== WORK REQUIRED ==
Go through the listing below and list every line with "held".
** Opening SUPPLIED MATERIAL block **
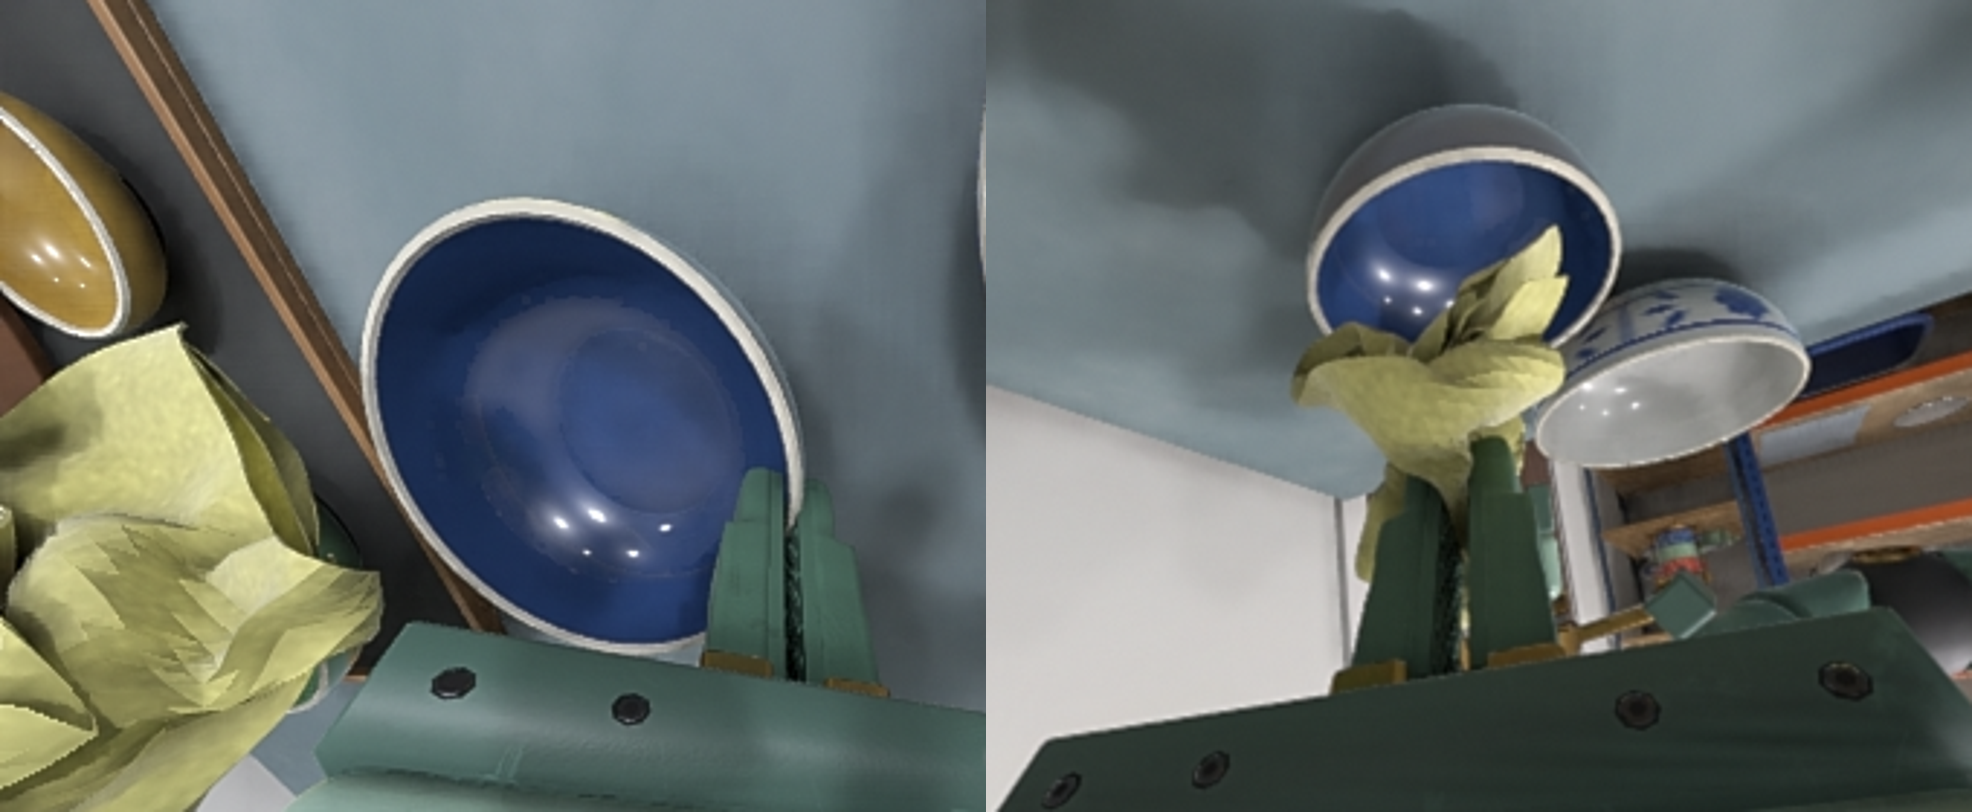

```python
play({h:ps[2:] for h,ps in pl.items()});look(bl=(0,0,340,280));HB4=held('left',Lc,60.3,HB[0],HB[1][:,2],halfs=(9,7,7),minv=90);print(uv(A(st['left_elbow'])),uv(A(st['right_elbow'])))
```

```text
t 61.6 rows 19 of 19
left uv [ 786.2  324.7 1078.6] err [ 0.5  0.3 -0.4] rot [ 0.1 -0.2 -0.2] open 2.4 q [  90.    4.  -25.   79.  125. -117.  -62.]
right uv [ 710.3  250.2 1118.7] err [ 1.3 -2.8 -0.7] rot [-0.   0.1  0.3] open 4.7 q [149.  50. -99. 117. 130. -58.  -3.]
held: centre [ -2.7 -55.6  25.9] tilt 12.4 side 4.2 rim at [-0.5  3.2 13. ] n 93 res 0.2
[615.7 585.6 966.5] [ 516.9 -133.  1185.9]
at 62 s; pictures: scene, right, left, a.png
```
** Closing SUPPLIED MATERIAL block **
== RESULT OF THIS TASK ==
play({h:ps[2:] for h,ps in pl.items()});look(bl=(0,0,340,280));HB4=held('left',Lc,60.3,HB[0],HB[1][:,2],halfs=(9,7,7),minv=90);print(uv(A(st['left_elbow'])),uv(A(st['right_elbow'])))
held: centre [ -2.7 -55.6  25.9] tilt 12.4 side 4.2 rim at [-0.5  3.2 13. ] n 93 res 0.2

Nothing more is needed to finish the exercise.